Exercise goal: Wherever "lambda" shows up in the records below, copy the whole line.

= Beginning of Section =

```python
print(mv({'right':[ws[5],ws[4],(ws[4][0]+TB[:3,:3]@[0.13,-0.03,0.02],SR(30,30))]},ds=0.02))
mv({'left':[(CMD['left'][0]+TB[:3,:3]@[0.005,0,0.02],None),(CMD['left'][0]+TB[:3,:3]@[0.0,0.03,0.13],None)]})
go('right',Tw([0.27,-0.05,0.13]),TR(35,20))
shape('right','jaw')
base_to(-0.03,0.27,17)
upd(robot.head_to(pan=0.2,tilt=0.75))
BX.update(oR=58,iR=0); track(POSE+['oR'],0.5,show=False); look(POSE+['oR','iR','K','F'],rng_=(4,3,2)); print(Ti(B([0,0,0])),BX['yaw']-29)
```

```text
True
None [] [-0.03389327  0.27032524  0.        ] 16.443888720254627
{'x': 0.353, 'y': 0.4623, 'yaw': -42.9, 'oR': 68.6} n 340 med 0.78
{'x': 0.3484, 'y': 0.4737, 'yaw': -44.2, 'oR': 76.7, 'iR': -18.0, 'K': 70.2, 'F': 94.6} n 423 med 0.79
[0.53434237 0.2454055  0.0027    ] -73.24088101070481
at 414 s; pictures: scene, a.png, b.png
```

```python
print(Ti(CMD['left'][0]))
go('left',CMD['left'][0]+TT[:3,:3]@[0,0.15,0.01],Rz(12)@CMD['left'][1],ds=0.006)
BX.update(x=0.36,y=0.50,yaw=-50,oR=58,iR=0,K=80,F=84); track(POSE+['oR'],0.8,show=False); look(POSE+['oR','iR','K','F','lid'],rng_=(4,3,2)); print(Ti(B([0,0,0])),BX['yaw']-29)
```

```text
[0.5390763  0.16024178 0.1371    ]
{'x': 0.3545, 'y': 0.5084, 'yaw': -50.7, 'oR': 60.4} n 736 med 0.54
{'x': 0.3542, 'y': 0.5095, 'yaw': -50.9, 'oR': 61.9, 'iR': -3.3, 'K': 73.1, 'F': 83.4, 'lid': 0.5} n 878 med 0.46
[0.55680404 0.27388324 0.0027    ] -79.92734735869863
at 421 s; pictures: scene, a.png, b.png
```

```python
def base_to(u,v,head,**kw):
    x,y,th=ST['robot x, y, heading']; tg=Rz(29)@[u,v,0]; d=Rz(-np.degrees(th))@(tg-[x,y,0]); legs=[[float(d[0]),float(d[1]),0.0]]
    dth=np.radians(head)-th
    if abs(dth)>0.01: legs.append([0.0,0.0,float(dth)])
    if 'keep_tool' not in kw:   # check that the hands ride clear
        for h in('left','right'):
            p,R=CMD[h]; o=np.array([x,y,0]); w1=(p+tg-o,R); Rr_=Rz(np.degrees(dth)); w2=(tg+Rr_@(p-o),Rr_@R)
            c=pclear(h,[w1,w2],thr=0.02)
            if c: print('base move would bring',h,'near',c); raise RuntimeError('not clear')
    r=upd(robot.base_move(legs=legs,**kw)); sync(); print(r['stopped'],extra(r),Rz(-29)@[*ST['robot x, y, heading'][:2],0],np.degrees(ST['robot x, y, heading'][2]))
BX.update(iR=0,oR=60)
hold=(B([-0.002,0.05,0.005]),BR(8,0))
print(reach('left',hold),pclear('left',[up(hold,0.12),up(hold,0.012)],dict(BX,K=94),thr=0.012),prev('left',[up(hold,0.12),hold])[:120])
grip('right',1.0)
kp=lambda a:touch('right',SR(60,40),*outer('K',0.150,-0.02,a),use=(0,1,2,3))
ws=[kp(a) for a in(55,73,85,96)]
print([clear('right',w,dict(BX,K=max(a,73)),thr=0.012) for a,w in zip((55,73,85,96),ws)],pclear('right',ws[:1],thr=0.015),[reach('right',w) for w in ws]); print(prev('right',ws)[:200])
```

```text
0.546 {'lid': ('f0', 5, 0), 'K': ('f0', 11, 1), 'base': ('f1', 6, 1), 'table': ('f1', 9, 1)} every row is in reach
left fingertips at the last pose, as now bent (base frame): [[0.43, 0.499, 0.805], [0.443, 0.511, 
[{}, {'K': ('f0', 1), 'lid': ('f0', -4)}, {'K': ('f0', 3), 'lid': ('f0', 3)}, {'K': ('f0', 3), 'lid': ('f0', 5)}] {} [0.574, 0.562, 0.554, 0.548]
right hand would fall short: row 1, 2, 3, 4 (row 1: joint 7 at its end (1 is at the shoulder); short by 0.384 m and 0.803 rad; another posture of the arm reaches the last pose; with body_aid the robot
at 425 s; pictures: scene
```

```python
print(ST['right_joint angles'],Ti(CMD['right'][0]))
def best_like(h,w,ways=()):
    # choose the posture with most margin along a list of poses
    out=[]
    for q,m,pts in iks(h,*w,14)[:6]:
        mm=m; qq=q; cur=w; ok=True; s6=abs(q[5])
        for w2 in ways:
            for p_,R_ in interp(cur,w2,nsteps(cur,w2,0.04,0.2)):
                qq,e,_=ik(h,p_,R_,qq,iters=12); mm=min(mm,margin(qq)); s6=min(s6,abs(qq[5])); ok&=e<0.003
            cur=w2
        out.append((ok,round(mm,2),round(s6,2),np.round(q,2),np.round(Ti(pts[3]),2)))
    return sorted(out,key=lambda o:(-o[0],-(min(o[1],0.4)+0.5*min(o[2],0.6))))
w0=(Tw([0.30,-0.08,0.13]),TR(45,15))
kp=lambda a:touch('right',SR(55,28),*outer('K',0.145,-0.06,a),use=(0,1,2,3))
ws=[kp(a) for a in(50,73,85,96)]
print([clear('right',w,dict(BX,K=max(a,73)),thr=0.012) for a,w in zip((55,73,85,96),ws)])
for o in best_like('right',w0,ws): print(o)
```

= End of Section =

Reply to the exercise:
kp=lambda a:touch('right',SR(60,40),*outer('K',0.150,-0.02,a),use=(0,1,2,3))
    return sorted(out,key=lambda o:(-o[0],-(min(o[1],0.4)+0.5*min(o[2],0.6))))
kp=lambda a:touch('right',SR(55,28),*outer('K',0.145,-0.06,a),use=(0,1,2,3))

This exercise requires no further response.